Friday, August 7, 2015

home sweet home

There is something about going home, to your people, your space, to whatever makes you feel rooted and whole. For Monrovia, we've found that one home for her is her old deaf school, where we took her from 7 months until she was almost 4. It is a trek for us, usually about an hour each way to get there, but it also is a place that changed our lives forever, and gave us an ongoing community of support and friendship that we still carry with us.

This summer we were able to go for one week of Alumni Camp, so every morning we piled into the car at 7 am to make the drive. As you can see, out of my two kids I have one morning person and one not-so-morning-person...
My favorite part of Alumni Camp is that feeling of going back to a place where you are known, and where other people share some of your experience. For Monrovia, she gets to be in a place where almost all of the kids have hearing loss- just like her. Since at her regular school she is the only kid with hearing loss (and she notices this), it is a special time.

Going into Camp with her friend Samantha...(Let me tell you how many times I have walked up and down the below stairs)
Morning Music started at 8:30, and even though Monrovia is now 7, she still loved it. And what can I say? I love it too. Monrovia used to sit in this same circle when she was barely walking. I love that she is now one of the old kids that the little ones can look up to, at the same time that she is singing and participating.

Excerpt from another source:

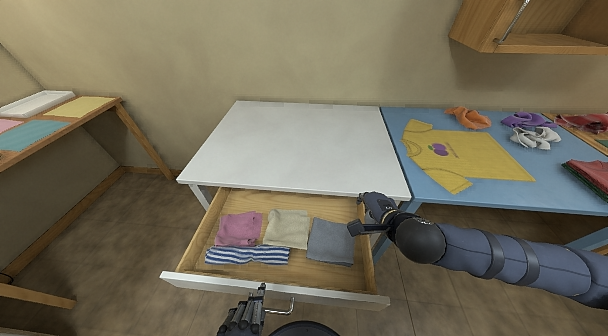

Monrovia's friend Kalia, who also lives in Oakland, was there for camp too. They were in class together when Monrovia was just 15 months old! Not so little anymore...
Monrovia's sweet class of kiddos, and their amazing teacher Lisa - who happens to be my dear friend and a mama to Monrovia's "sister" Lily. Her class theme was The Enchanted Forest, so they named themselves Peter Pan (in honor of the token boy in their class) and the Fairies. Love all of these sweet kiddos.
Monrovia and her friend Lily decided to be twins the first day, so they wore matching outfits, including headbands made to hold their cochlear implants. Melt my heart these two!
Meanwhile, while the big kids are at Camp all morning, the mamas had the younger siblings for a few hours. That usually (and historically) means hanging out at school, going to a park, going to Target and Whole Foods....After a long time apart, they old crew is back together!
Daily errands to the store...

Ruby with her first ever friend Ella. They've known each other since they were born, these two!
The big kids Enchanted Forest....

The kids made fairy houses
And made and wrote about their fairies...
Monrovia's friend Vivian led a cheer at Morning Music. People, these little kids yelling their little hearts out? All have hearing loss. I love it. It seriously never gets old.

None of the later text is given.